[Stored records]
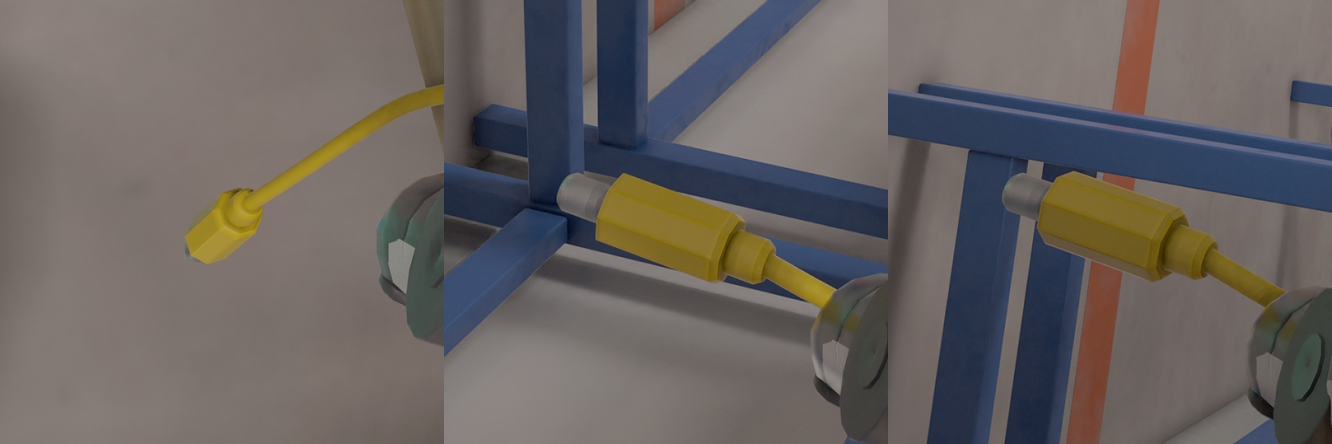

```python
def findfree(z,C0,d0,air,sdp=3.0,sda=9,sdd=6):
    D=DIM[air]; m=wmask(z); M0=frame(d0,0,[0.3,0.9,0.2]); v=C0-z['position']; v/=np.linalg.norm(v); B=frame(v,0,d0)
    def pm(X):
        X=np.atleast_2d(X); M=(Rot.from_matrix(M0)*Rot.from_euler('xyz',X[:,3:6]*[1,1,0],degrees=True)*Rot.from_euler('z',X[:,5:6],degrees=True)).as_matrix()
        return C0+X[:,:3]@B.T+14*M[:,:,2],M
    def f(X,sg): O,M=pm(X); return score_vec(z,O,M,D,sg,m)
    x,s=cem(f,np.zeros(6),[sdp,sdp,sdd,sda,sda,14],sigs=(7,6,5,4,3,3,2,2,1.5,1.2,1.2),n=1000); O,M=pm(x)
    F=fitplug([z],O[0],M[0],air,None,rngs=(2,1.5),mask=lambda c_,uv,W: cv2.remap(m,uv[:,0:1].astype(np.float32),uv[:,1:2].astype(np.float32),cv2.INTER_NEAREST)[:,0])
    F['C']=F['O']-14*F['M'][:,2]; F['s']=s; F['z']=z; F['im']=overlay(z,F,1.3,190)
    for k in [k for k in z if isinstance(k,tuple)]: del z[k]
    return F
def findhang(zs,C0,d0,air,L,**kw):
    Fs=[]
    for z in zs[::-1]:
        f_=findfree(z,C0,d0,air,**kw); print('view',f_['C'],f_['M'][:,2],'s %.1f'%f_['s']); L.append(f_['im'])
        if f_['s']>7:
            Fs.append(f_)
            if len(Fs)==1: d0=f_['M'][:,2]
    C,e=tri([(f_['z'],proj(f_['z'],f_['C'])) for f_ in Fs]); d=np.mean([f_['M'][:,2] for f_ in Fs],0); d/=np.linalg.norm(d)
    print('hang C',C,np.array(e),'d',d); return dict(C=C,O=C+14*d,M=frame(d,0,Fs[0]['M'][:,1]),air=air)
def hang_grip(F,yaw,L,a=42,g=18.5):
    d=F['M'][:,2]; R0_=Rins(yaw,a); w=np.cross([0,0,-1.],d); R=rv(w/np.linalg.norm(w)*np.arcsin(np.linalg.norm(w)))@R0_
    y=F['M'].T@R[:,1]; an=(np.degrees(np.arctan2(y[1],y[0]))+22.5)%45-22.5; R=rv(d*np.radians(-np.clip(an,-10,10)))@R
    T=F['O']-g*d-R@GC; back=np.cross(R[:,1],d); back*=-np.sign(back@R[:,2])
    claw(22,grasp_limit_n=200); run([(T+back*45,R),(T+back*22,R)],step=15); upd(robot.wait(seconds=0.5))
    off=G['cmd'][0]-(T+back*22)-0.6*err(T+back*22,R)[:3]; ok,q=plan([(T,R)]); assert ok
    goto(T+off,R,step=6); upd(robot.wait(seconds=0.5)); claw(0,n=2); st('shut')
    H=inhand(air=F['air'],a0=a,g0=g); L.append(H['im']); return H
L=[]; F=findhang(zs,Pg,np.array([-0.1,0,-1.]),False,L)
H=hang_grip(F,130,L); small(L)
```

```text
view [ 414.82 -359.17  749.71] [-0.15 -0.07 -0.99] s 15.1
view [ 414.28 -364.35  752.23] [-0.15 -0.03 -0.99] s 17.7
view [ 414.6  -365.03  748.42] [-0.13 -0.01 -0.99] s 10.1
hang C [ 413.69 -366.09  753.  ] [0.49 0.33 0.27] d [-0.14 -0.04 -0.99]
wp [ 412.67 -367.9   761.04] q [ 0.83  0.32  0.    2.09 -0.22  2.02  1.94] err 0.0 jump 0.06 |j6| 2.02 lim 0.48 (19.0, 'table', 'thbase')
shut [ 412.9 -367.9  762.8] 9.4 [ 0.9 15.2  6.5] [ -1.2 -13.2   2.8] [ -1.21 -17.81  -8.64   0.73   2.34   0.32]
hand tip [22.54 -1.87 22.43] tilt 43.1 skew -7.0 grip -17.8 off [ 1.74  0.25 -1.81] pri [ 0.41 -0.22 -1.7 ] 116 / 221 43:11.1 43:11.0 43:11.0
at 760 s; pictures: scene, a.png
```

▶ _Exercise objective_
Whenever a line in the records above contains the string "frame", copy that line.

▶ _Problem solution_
    D=DIM[air]; m=wmask(z); M0=frame(d0,0,[0.3,0.9,0.2]); v=C0-z['position']; v/=np.linalg.norm(v); B=frame(v,0,d0)
    print('hang C',C,np.array(e),'d',d); return dict(C=C,O=C+14*d,M=frame(d,0,Fs[0]['M'][:,1]),air=air)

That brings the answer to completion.